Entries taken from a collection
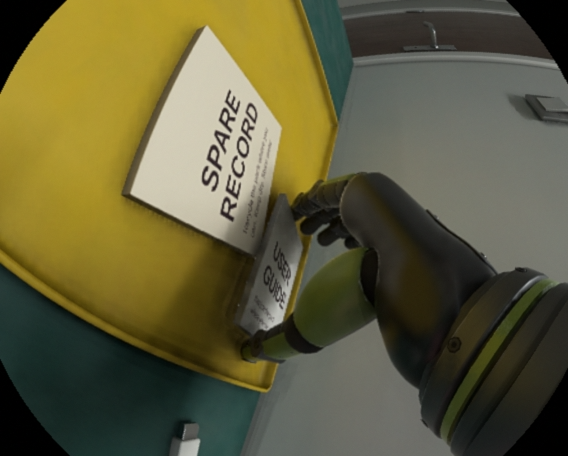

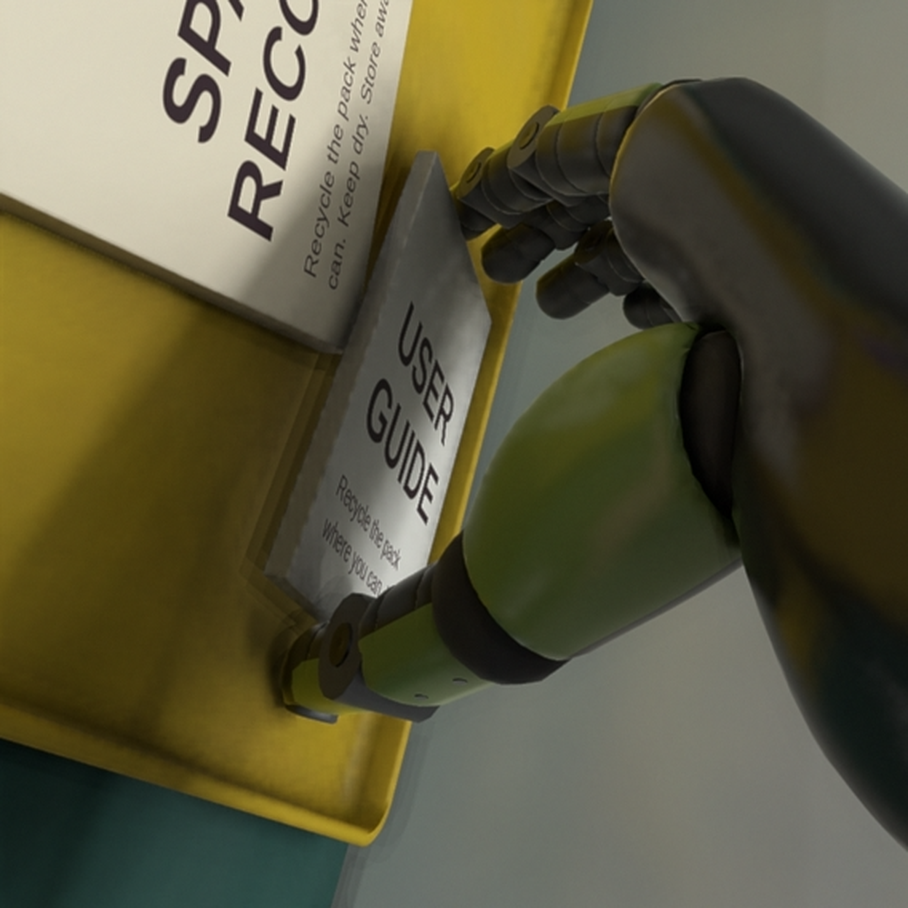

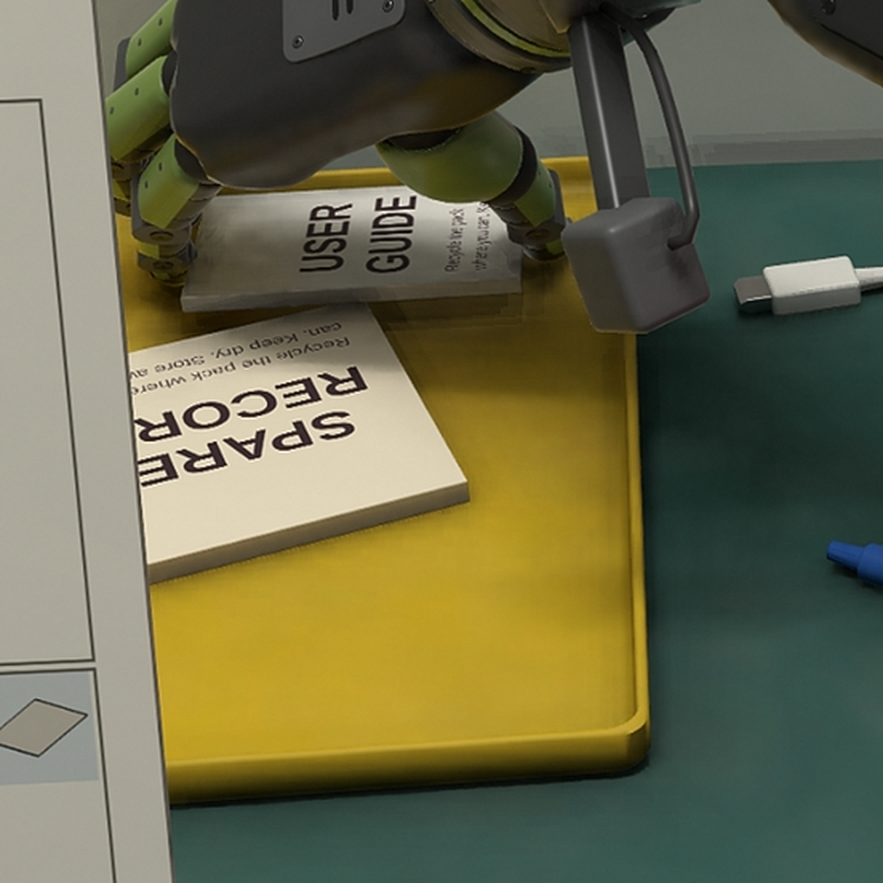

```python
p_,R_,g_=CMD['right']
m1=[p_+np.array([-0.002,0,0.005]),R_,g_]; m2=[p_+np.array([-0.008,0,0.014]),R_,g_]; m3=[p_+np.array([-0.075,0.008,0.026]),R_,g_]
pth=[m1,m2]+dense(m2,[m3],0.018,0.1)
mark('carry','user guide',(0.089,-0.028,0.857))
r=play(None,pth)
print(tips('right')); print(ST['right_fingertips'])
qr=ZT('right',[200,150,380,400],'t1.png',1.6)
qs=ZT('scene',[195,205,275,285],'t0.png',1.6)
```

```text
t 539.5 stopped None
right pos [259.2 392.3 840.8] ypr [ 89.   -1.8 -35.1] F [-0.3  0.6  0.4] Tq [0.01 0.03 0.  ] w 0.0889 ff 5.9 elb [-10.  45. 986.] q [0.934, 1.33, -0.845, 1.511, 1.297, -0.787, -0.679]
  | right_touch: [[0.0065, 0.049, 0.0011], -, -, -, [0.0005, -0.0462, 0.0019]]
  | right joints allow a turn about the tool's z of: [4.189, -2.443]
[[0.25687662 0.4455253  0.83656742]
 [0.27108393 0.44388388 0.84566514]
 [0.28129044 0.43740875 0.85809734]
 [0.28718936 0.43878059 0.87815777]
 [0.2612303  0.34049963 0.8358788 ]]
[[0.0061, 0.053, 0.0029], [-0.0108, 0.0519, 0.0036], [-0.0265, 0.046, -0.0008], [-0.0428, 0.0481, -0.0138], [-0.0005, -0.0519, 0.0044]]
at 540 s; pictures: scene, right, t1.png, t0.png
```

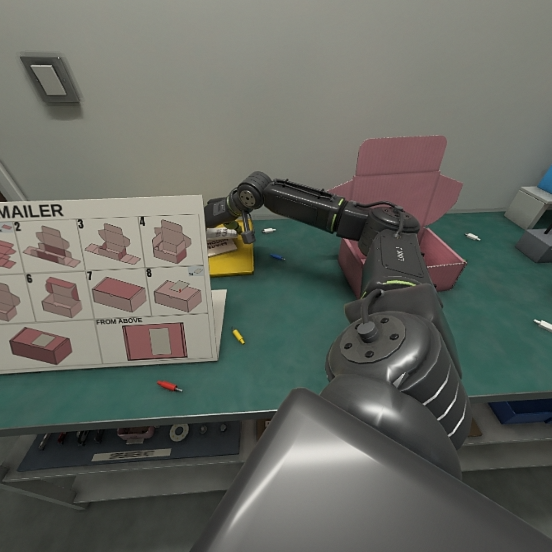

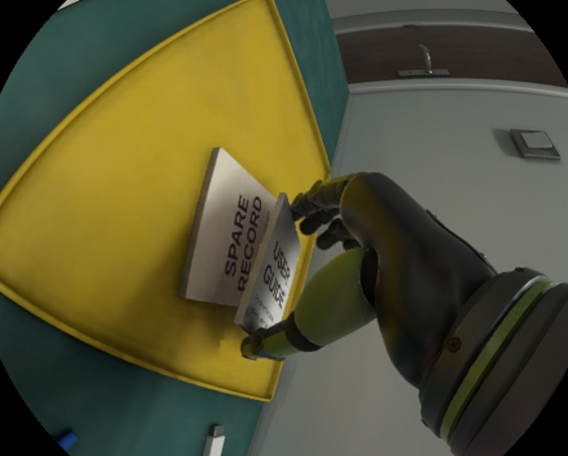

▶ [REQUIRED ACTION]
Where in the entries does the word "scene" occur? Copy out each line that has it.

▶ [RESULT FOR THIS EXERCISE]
qs=ZT('scene',[195,205,275,285],'t0.png',1.6)
at 540 s; pictures: scene, right, t1.png, t0.png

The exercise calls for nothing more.